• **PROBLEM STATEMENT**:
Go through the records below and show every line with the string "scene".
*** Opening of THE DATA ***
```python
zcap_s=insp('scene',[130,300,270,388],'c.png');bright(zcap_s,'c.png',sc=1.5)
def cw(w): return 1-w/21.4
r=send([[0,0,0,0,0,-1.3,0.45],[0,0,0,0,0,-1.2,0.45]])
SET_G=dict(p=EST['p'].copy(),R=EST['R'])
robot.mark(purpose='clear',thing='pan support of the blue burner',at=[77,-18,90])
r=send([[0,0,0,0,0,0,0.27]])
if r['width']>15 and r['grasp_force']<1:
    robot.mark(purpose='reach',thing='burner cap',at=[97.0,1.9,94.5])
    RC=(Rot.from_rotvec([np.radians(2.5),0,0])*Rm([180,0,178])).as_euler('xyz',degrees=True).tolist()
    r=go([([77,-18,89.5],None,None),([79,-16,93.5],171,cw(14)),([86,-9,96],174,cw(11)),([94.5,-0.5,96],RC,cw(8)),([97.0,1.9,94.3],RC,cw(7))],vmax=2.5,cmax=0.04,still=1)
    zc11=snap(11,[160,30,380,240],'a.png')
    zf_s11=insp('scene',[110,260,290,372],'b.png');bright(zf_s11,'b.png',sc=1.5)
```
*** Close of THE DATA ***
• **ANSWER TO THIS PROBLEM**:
zcap_s=insp('scene',[130,300,270,388],'c.png');bright(zcap_s,'c.png',sc=1.5)
    zf_s11=insp('scene',[110,260,290,372],'b.png');bright(zf_s11,'b.png',sc=1.5)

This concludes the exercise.